My expansive, inconceivable love for Willow has changed me from deep inside. I realize that it is different for every mother. My clutching, relentless love for my daughter is felt in other ways. I never said or never meant that it is the same for us all or that it should be. I wrote a post on this blog about the surprising ways Willow changed my scary vision of motherhood. Enough people agreed that it got shared and shared, republished in many languages. But enough people dragged me out into the Town Square with torture devices in hand to let me know that my views on the newborn days were false, sappy, and worthy of bodily injury.

I have grown up this year and my blog has grown with me. I have started to realize (finally, honestly, truthfully) that it does not matter. Not everyone is going to agree with what I write, and not everyone is going to appreciate it. I honor and respect the different ways in which you experience motherhood (and life) and I do not intend to strip that down or make you feel like you do not have a friend in me, because you do.

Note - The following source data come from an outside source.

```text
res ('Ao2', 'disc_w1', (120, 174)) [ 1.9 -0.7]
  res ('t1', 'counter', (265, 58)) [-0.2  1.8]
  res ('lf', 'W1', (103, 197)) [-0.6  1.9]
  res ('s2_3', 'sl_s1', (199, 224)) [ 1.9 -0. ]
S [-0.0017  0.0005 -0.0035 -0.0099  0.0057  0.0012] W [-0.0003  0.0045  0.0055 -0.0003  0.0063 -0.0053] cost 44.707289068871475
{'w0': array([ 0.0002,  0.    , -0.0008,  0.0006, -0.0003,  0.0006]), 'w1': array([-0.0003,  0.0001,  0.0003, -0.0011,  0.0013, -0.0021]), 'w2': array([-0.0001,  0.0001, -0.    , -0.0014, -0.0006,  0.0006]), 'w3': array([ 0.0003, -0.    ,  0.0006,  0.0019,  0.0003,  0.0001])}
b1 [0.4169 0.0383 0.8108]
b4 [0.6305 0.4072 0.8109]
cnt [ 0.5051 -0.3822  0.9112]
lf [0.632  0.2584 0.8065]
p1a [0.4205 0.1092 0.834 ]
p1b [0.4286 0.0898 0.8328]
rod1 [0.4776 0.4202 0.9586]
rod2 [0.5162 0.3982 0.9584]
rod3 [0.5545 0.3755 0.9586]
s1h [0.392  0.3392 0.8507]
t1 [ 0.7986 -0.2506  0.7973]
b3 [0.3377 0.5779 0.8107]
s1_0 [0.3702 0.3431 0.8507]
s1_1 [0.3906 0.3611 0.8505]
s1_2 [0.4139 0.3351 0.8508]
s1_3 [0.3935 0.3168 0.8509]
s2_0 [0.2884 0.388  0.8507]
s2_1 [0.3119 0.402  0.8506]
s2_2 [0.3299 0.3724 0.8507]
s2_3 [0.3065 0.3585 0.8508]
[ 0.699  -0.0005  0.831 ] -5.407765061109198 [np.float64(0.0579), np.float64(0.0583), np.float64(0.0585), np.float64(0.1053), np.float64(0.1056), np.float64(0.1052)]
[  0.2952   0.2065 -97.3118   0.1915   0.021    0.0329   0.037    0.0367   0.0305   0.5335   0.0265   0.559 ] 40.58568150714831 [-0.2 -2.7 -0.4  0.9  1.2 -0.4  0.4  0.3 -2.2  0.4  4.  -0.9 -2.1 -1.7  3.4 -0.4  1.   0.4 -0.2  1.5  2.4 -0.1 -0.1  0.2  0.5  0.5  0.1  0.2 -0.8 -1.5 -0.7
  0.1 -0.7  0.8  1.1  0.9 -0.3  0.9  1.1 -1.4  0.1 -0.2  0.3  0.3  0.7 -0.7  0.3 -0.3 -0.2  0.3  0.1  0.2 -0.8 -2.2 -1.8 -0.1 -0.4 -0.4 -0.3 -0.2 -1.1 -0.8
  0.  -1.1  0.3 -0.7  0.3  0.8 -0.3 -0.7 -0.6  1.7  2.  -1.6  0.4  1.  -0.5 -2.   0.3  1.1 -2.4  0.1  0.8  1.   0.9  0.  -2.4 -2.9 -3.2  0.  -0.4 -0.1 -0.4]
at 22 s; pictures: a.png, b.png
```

Sometimes I wish that the particular way in which I loved Willow was different. I would get a lot more sleep if I could forgive myself at the end of the day for any eye roll I had let slip during a tantrum. If I could get over the fact that I did spend 20 minutes catching up with a friend via text instead of sounding out the names of colors and shapes that afternoon, letting my eleven-month-old play quietly at my feet.


There is another side to savoring the baby days, is what I am getting at in a very roundabout way. There is a way that clutches your soul and pushes your limits and makes you doubt every move that you make, every word you say. I will never look back and say I didn’t savor my daughter’s babyhood. In fact, I did the opposite. I held on so tightly to each moment that I trapped myself in a painful cycle. I haven’t wished away a single moment. I do wish, though, that I had spent fewer of them crying over their very passing.